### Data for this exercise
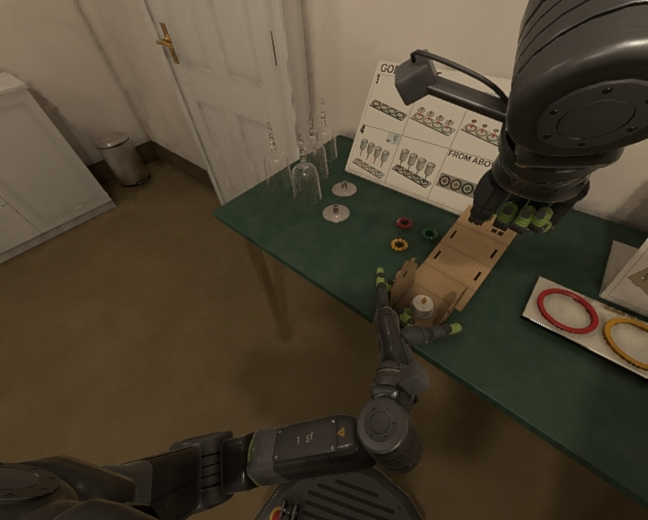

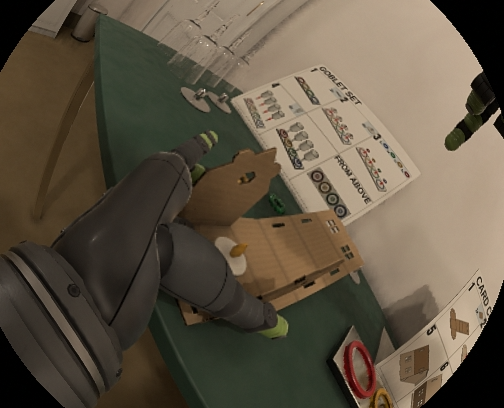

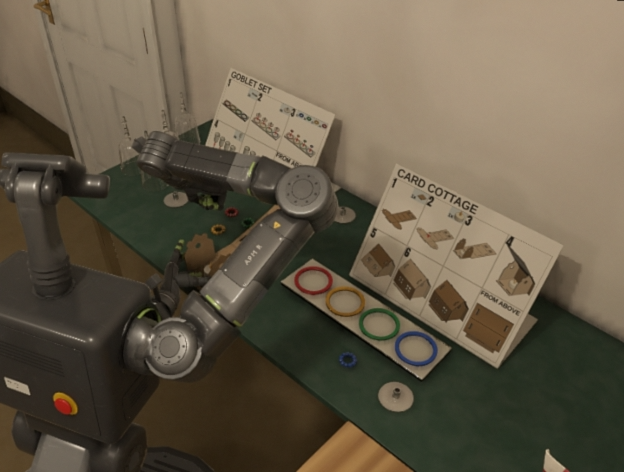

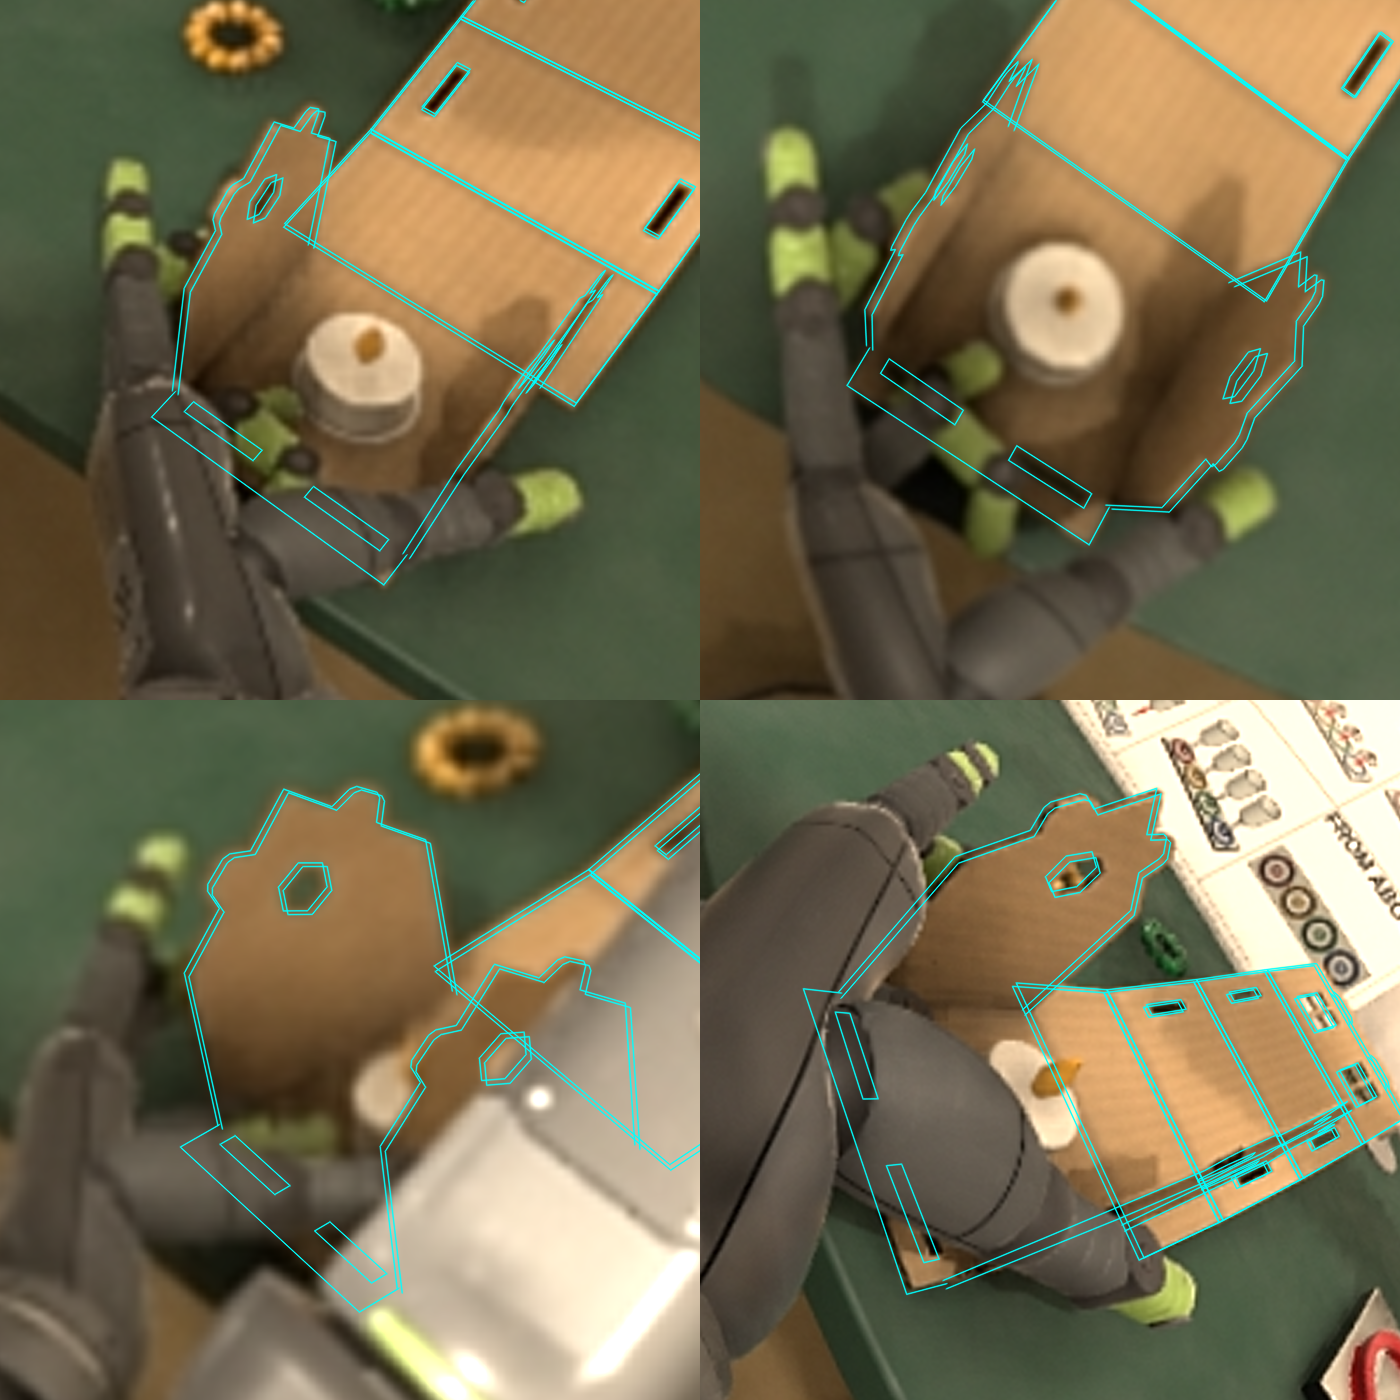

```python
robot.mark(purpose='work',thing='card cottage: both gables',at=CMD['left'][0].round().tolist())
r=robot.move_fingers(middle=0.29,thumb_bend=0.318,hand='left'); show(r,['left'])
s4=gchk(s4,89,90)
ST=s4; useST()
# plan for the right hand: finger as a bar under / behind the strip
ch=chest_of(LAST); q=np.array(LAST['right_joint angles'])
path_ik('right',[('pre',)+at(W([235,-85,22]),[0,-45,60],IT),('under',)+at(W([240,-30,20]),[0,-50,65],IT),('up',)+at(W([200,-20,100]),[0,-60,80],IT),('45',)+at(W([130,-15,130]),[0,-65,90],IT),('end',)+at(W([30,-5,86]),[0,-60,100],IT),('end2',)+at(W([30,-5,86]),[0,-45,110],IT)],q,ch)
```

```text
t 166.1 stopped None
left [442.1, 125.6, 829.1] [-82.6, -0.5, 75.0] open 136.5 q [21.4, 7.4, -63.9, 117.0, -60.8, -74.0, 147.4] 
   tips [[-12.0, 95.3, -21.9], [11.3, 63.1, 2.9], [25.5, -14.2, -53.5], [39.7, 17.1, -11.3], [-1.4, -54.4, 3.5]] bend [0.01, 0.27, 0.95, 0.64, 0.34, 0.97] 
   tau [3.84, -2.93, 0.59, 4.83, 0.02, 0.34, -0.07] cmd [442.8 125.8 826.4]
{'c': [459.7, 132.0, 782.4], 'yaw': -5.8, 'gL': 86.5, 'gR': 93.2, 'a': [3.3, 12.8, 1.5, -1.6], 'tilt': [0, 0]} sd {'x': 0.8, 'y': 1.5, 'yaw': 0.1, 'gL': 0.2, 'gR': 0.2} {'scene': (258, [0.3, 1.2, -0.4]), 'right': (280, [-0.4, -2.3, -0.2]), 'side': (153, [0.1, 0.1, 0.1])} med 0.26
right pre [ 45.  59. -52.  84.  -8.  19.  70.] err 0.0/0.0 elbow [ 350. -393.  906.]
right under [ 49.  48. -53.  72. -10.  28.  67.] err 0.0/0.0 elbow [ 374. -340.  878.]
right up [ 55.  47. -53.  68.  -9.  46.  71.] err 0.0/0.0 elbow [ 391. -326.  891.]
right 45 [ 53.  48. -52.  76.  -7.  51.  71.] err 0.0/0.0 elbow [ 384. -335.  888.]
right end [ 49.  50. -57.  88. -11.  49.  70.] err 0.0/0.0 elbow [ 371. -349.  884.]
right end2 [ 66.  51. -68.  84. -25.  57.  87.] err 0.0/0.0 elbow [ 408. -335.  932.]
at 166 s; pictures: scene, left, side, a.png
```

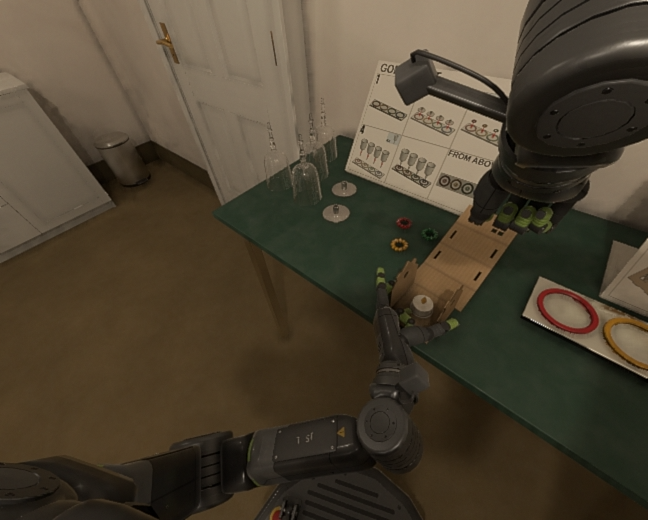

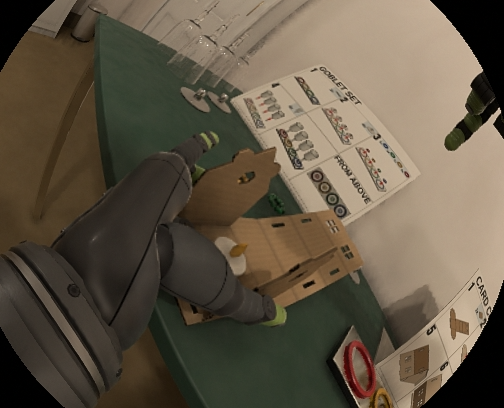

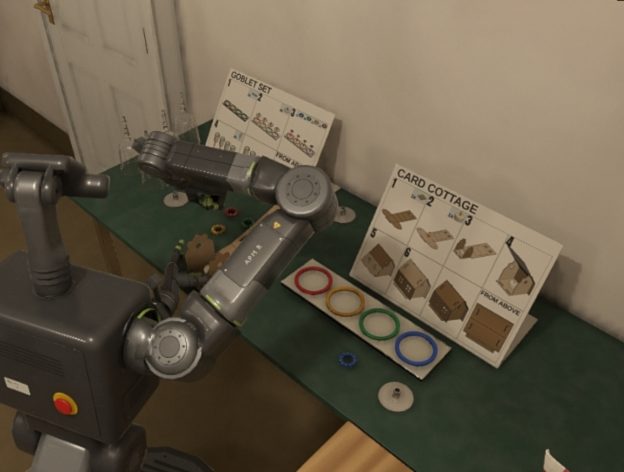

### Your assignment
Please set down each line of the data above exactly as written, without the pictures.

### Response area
```python
robot.mark(purpose='work',thing='card cottage: both gables',at=CMD['left'][0].round().tolist())
r=robot.move_fingers(middle=0.29,thumb_bend=0.318,hand='left'); show(r,['left'])
s4=gchk(s4,89,90)
ST=s4; useST()
# plan for the right hand: finger as a bar under / behind the strip
ch=chest_of(LAST); q=np.array(LAST['right_joint angles'])
path_ik('right',[('pre',)+at(W([235,-85,22]),[0,-45,60],IT),('under',)+at(W([240,-30,20]),[0,-50,65],IT),('up',)+at(W([200,-20,100]),[0,-60,80],IT),('45',)+at(W([130,-15,130]),[0,-65,90],IT),('end',)+at(W([30,-5,86]),[0,-60,100],IT),('end2',)+at(W([30,-5,86]),[0,-45,110],IT)],q,ch)
```

```text
t 166.1 stopped None
left [442.1, 125.6, 829.1] [-82.6, -0.5, 75.0] open 136.5 q [21.4, 7.4, -63.9, 117.0, -60.8, -74.0, 147.4] 
   tips [[-12.0, 95.3, -21.9], [11.3, 63.1, 2.9], [25.5, -14.2, -53.5], [39.7, 17.1, -11.3], [-1.4, -54.4, 3.5]] bend [0.01, 0.27, 0.95, 0.64, 0.34, 0.97] 
   tau [3.84, -2.93, 0.59, 4.83, 0.02, 0.34, -0.07] cmd [442.8 125.8 826.4]
{'c': [459.7, 132.0, 782.4], 'yaw': -5.8, 'gL': 86.5, 'gR': 93.2, 'a': [3.3, 12.8, 1.5, -1.6], 'tilt': [0, 0]} sd {'x': 0.8, 'y': 1.5, 'yaw': 0.1, 'gL': 0.2, 'gR': 0.2} {'scene': (258, [0.3, 1.2, -0.4]), 'right': (280, [-0.4, -2.3, -0.2]), 'side': (153, [0.1, 0.1, 0.1])} med 0.26
right pre [ 45.  59. -52.  84.  -8.  19.  70.] err 0.0/0.0 elbow [ 350. -393.  906.]
right under [ 49.  48. -53.  72. -10.  28.  67.] err 0.0/0.0 elbow [ 374. -340.  878.]
right up [ 55.  47. -53.  68.  -9.  46.  71.] err 0.0/0.0 elbow [ 391. -326.  891.]
right 45 [ 53.  48. -52.  76.  -7.  51.  71.] err 0.0/0.0 elbow [ 384. -335.  888.]
right end [ 49.  50. -57.  88. -11.  49.  70.] err 0.0/0.0 elbow [ 371. -349.  884.]
right end2 [ 66.  51. -68.  84. -25.  57.  87.] err 0.0/0.0 elbow [ 408. -335.  932.]
at 166 s; pictures: scene, left, side, a.png
```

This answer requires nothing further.